June 2, 2026 · Admissibility
Chain of Custody and Federal Rule of Evidence 901
Under FRE 901, the proponent of evidence must show it is what they claim it is. Chain of custody is how you meet that burden — and FRE 902 now lets qualified electronic records authenticate themselves.
Before a jury ever weighs evidence, the proponent has to clear a threshold: authentication. Under Federal Rule of Evidence 901(a), that means producing "evidence sufficient to support a finding that the item is what the proponent claims it is." Chain of custody is the most common way to satisfy that standard for physical and digital exhibits.
What FRE 901 actually requires
The bar set by Rule 901(a) is lower than many people assume. The proponent does not have to prove authenticity conclusively; they must offer enough evidence that a reasonable juror could find the item genuine. Once that showing is made, any remaining doubts go to the weight the jury gives the evidence, not its admissibility.
Rule 901(b) lists illustrative ways to authenticate. Three matter most for chain of custody:
- 901(b)(1) — Testimony of a witness with knowledge. Someone who can testify that an item is what it is claimed to be. For custody, this is the person who collected or handled the evidence.
- 901(b)(4) — Distinctive characteristics. The appearance, contents, substance, or other distinctive traits of an item, taken together with the circumstances.
- 901(b)(9) — Evidence about a process or system. Evidence describing a process or system and showing it produces an accurate result. This is the natural fit for forensic tools and integrity-verification systems.
Where chains break down
A custody chain fails authentication when the proponent cannot account for the item during some interval, or cannot show it was protected from change. Common weak points:
- Gaps where no one can say where the item was
- Transfers with no contemporaneous record
- Storage without meaningful access control
- For digital evidence, no integrity value (hash) captured at acquisition
None of these automatically excludes the evidence — courts often admit it and let the jury weigh the gap — but each one hands the opposing party an argument.

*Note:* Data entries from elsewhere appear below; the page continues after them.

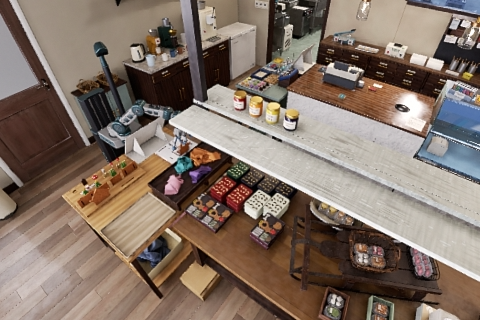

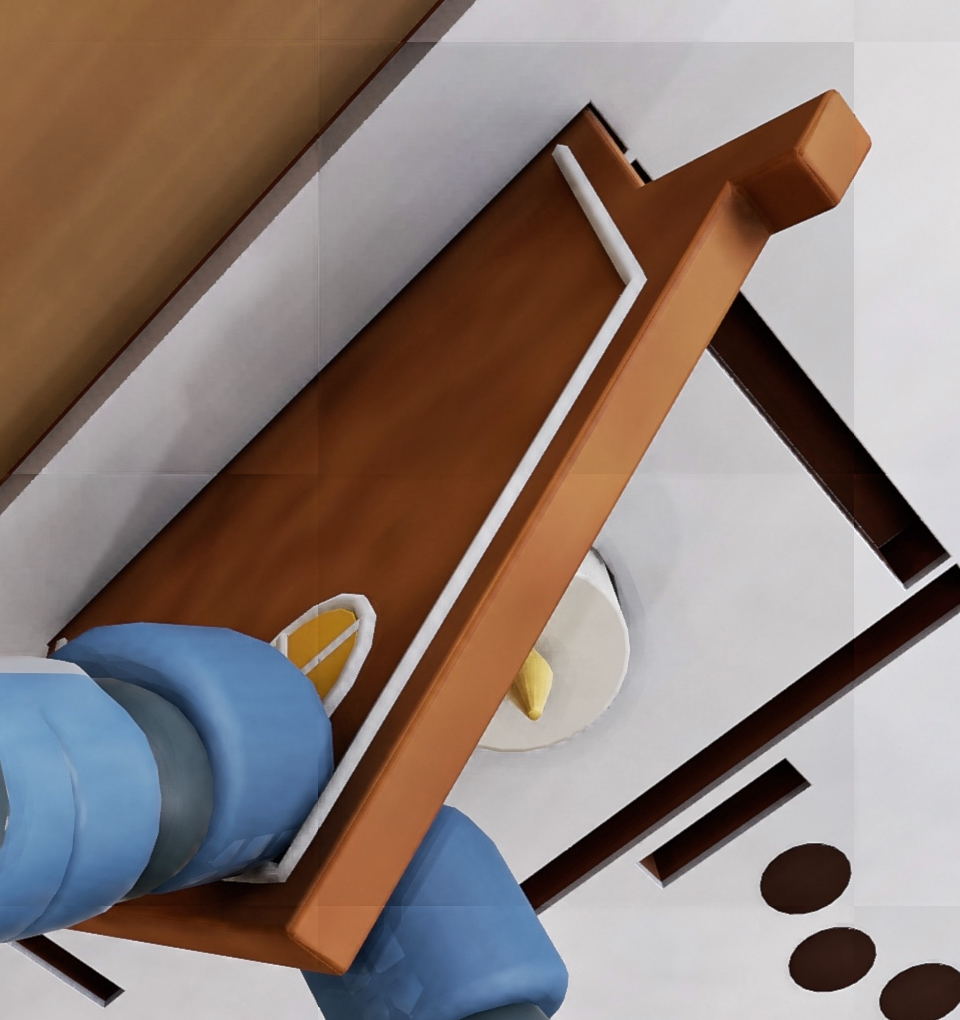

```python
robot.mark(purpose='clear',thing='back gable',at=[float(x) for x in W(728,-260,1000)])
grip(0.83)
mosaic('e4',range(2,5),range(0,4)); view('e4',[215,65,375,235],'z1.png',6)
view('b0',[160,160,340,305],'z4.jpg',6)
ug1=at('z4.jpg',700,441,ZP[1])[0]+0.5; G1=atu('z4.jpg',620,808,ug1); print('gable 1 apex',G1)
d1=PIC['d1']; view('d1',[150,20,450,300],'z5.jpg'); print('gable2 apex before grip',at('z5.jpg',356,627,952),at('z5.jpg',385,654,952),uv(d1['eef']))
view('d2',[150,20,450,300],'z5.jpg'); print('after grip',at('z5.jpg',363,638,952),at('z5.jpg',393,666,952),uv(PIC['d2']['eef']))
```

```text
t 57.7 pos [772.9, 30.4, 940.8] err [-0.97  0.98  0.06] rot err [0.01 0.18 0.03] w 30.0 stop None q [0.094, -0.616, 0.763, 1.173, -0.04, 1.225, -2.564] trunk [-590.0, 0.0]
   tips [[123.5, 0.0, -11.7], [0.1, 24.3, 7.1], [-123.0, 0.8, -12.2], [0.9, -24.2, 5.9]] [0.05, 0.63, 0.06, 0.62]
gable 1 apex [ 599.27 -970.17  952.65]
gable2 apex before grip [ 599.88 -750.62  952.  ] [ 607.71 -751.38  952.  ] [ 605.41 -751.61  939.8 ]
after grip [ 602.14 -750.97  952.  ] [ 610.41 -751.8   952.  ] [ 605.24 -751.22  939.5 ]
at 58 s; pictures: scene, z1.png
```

FRE 902(13) and 902(14): self-authenticating electronic records
Amendments effective December 1, 2017 added two categories of self-authenticating evidence under Rule 902:
- 902(13) — records generated by an electronic process or system that produces an accurate result, as shown by a certification of a qualified person.
- 902(14) — data copied from an electronic device, storage medium, or file, if authenticated by a process of digital identification (in practice, hash comparison), again supported by a written certification.
The practical effect is significant: instead of calling a live witness to authenticate a disk image, a party can often authenticate it with a certificate confirming the hash of the acquired data matches the original. This makes contemporaneous hashing at the moment of acquisition not just good hygiene but a direct path to admissibility.
What a defensible record looks like
To line up with Rules 901 and 902, a chain-of-custody record should:
- Identify the item and the legal authority for its collection
- Name the collector and capture the time, place, and method of collection
- For digital items, record the acquisition hash and algorithm at the moment of acquisition
- Log every transfer with both parties identified
- Be preserved in a form that is tamper-evident, so its own integrity can be demonstrated
CustodyTrack is built around exactly this: it captures acquisition method and hash, records each transfer as a two-party acknowledgement, and seals the whole record into a verifiable hash chain — so meeting the 901 standard, and taking advantage of 902(14), is the default rather than an afterthought.
This article is general information, not legal advice. Consult counsel and the rules of the governing jurisdiction for any specific matter.
Sources
- [1] Federal Rule of Evidence 901 — Authenticating or Identifying Evidence — Legal Information Institute, Cornell Law School
- [2] Federal Rule of Evidence 902 — Evidence That Is Self-Authenticating — Legal Information Institute, Cornell Law School
Every factual claim in this briefing was checked against these sources before publication. Sources are limited to courts, government and law-enforcement agencies, standards bodies, and open-access scholarship.